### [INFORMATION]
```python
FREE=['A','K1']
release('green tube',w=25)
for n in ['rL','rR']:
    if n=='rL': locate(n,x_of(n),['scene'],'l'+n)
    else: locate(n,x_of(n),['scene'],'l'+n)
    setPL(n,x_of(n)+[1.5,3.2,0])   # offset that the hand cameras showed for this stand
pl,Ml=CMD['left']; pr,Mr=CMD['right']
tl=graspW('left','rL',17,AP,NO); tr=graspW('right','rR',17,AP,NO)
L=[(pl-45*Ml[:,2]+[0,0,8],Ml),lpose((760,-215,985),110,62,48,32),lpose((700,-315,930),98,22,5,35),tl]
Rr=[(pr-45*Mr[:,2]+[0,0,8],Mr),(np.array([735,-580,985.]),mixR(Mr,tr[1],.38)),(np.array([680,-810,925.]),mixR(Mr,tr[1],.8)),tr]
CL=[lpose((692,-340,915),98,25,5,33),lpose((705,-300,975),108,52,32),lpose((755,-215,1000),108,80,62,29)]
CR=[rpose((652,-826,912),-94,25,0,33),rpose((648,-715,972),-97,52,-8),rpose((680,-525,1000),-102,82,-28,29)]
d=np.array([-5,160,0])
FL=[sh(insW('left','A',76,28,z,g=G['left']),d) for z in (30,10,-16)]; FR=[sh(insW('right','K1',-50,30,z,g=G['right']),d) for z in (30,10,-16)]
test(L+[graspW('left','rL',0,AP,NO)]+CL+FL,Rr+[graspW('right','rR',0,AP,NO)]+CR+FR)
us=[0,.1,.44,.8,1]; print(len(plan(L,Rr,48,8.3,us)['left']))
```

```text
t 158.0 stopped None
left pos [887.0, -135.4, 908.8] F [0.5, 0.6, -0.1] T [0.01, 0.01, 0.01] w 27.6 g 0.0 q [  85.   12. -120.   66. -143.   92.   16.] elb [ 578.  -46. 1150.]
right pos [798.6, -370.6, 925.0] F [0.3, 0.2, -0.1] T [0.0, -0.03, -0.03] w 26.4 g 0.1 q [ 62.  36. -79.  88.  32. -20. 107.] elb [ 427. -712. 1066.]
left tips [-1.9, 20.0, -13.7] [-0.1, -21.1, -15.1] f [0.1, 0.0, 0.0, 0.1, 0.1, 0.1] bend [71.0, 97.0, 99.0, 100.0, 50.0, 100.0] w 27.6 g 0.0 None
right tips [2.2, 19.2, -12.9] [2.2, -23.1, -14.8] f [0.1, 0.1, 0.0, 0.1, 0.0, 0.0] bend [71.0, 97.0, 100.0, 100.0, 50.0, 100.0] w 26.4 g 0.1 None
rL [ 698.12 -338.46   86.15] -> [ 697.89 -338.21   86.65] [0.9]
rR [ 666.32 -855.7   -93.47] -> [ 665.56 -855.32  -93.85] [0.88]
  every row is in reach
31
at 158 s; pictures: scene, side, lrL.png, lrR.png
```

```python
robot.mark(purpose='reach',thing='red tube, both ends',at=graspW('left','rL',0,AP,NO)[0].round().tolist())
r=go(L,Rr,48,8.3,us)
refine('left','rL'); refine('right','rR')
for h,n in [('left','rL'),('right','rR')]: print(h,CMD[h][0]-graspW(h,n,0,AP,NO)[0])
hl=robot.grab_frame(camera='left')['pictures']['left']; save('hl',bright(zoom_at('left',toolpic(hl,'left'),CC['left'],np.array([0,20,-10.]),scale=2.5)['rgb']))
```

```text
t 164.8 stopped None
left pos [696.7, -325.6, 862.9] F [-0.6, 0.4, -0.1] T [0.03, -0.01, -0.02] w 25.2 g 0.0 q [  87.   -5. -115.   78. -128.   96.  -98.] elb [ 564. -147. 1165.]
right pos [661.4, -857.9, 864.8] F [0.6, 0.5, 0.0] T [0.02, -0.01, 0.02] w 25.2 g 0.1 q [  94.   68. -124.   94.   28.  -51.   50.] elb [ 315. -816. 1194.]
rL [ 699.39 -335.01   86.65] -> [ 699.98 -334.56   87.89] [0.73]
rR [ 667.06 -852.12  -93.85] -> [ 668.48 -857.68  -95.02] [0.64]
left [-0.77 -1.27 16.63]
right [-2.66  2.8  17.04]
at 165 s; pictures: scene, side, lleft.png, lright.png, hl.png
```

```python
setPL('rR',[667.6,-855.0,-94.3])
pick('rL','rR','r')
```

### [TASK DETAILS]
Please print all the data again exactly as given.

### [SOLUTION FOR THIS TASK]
```python
FREE=['A','K1']
release('green tube',w=25)
for n in ['rL','rR']:
    if n=='rL': locate(n,x_of(n),['scene'],'l'+n)
    else: locate(n,x_of(n),['scene'],'l'+n)
    setPL(n,x_of(n)+[1.5,3.2,0])   # offset that the hand cameras showed for this stand
pl,Ml=CMD['left']; pr,Mr=CMD['right']
tl=graspW('left','rL',17,AP,NO); tr=graspW('right','rR',17,AP,NO)
L=[(pl-45*Ml[:,2]+[0,0,8],Ml),lpose((760,-215,985),110,62,48,32),lpose((700,-315,930),98,22,5,35),tl]
Rr=[(pr-45*Mr[:,2]+[0,0,8],Mr),(np.array([735,-580,985.]),mixR(Mr,tr[1],.38)),(np.array([680,-810,925.]),mixR(Mr,tr[1],.8)),tr]
CL=[lpose((692,-340,915),98,25,5,33),lpose((705,-300,975),108,52,32),lpose((755,-215,1000),108,80,62,29)]
CR=[rpose((652,-826,912),-94,25,0,33),rpose((648,-715,972),-97,52,-8),rpose((680,-525,1000),-102,82,-28,29)]
d=np.array([-5,160,0])
FL=[sh(insW('left','A',76,28,z,g=G['left']),d) for z in (30,10,-16)]; FR=[sh(insW('right','K1',-50,30,z,g=G['right']),d) for z in (30,10,-16)]
test(L+[graspW('left','rL',0,AP,NO)]+CL+FL,Rr+[graspW('right','rR',0,AP,NO)]+CR+FR)
us=[0,.1,.44,.8,1]; print(len(plan(L,Rr,48,8.3,us)['left']))
```

```text
t 158.0 stopped None
left pos [887.0, -135.4, 908.8] F [0.5, 0.6, -0.1] T [0.01, 0.01, 0.01] w 27.6 g 0.0 q [  85.   12. -120.   66. -143.   92.   16.] elb [ 578.  -46. 1150.]
right pos [798.6, -370.6, 925.0] F [0.3, 0.2, -0.1] T [0.0, -0.03, -0.03] w 26.4 g 0.1 q [ 62.  36. -79.  88.  32. -20. 107.] elb [ 427. -712. 1066.]
left tips [-1.9, 20.0, -13.7] [-0.1, -21.1, -15.1] f [0.1, 0.0, 0.0, 0.1, 0.1, 0.1] bend [71.0, 97.0, 99.0, 100.0, 50.0, 100.0] w 27.6 g 0.0 None
right tips [2.2, 19.2, -12.9] [2.2, -23.1, -14.8] f [0.1, 0.1, 0.0, 0.1, 0.0, 0.0] bend [71.0, 97.0, 100.0, 100.0, 50.0, 100.0] w 26.4 g 0.1 None
rL [ 698.12 -338.46   86.15] -> [ 697.89 -338.21   86.65] [0.9]
rR [ 666.32 -855.7   -93.47] -> [ 665.56 -855.32  -93.85] [0.88]
  every row is in reach
31
at 158 s; pictures: scene, side, lrL.png, lrR.png
```

```python
robot.mark(purpose='reach',thing='red tube, both ends',at=graspW('left','rL',0,AP,NO)[0].round().tolist())
r=go(L,Rr,48,8.3,us)
refine('left','rL'); refine('right','rR')
for h,n in [('left','rL'),('right','rR')]: print(h,CMD[h][0]-graspW(h,n,0,AP,NO)[0])
hl=robot.grab_frame(camera='left')['pictures']['left']; save('hl',bright(zoom_at('left',toolpic(hl,'left'),CC['left'],np.array([0,20,-10.]),scale=2.5)['rgb']))
```

```text
t 164.8 stopped None
left pos [696.7, -325.6, 862.9] F [-0.6, 0.4, -0.1] T [0.03, -0.01, -0.02] w 25.2 g 0.0 q [  87.   -5. -115.   78. -128.   96.  -98.] elb [ 564. -147. 1165.]
right pos [661.4, -857.9, 864.8] F [0.6, 0.5, 0.0] T [0.02, -0.01, 0.02] w 25.2 g 0.1 q [  94.   68. -124.   94.   28.  -51.   50.] elb [ 315. -816. 1194.]
rL [ 699.39 -335.01   86.65] -> [ 699.98 -334.56   87.89] [0.73]
rR [ 667.06 -852.12  -93.85] -> [ 668.48 -857.68  -95.02] [0.64]
left [-0.77 -1.27 16.63]
right [-2.66  2.8  17.04]
at 165 s; pictures: scene, side, lleft.png, lright.png, hl.png
```

```python
setPL('rR',[667.6,-855.0,-94.3])
pick('rL','rR','r')
```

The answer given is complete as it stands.